I have an AVX optimized app which I do not need to make compatible with non AVX CPUs. However, I would like to display a clean error dialog on these older CPUs, rather than having the app crashing, as that causes customer confusion.
In my main()
I create the QApplication
instance (I'm using the Qt framework), then test for AVX using gcc __builtin_cpu_supports ("avx")
. If it fails, I display an error dialog. This proved to work on non-AVX CPUs on a simple test app.
However, our (large) application crashes before displaying the dialog box on non AVX CPUs.
I have suspected:
Problem is, I have no non-AVX system at work for debugging and I would prefer avoiding purchasing one if possible.
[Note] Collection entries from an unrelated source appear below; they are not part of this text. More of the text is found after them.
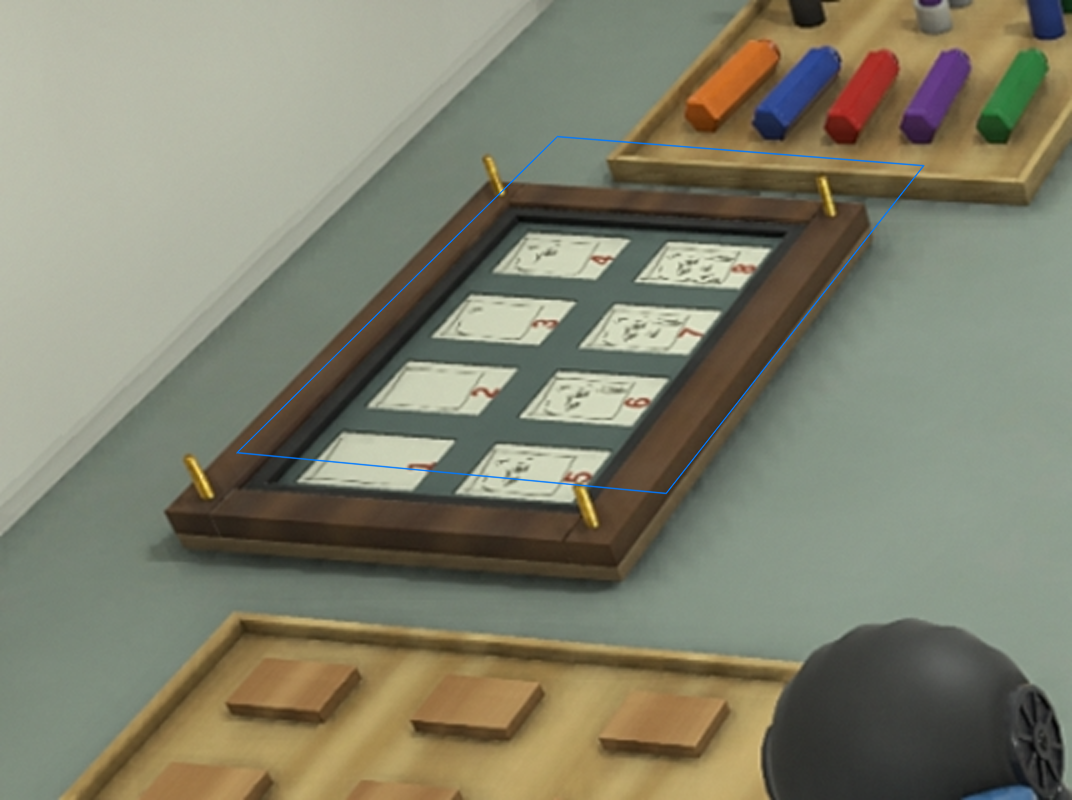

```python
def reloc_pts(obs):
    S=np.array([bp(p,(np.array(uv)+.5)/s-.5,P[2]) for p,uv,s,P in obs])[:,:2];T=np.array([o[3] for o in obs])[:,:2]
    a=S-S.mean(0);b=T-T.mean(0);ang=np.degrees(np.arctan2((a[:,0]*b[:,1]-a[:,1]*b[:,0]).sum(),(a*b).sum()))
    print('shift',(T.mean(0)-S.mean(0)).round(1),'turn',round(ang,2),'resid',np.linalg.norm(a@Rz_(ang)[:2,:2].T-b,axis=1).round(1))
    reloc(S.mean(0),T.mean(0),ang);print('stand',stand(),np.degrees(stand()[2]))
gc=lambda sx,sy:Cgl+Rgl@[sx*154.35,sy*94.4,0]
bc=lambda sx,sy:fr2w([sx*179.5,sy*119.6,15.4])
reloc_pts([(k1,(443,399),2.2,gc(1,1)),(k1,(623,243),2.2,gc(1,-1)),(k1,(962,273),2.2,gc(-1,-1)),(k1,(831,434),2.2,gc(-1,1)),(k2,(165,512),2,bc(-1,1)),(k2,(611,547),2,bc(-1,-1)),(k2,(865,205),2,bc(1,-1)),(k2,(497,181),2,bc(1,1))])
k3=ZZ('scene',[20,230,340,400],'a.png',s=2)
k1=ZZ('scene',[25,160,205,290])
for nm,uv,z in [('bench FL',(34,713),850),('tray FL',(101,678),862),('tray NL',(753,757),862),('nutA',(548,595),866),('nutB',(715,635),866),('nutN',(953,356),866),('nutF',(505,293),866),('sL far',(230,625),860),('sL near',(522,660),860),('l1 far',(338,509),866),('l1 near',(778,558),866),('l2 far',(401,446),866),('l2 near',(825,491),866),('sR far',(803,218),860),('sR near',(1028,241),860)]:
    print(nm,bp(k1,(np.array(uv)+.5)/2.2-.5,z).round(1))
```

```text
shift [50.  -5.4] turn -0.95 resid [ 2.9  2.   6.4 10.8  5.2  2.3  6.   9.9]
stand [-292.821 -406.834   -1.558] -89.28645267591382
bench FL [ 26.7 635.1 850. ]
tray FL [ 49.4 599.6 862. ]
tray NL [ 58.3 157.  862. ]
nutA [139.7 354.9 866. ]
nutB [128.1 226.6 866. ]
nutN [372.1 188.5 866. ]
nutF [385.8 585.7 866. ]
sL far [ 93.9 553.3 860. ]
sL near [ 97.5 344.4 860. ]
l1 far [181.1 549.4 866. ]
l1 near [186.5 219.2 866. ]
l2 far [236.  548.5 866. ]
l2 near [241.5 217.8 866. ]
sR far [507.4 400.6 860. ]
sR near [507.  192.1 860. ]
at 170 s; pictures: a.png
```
You could create a (non-optimised) wrapper program that performs the feature test, then either exits with a friendly message or execs your application.
The QApplication
constructor is allowed to modify the passed arguments, so you'll need to take a copy (or not use any Qt in the path that goes through to exec()
).
Something like (from my head):
int main(int argc, char **argv)
{
if (__builtin_cpu_supports ("avx")) {
execv("/the/real/program", argv);
perror("exec");
exit 1;
} else {
QApplication app(argc, argv);
QDialog d;
d.show();
return 1;
}
}
VMWare can fake the CPUID of the guest OS, and you could just turn off all AVX bits.
However, this is just lying to the application : it won't cause the app to break into the debugger if it still executes that AVX instruction.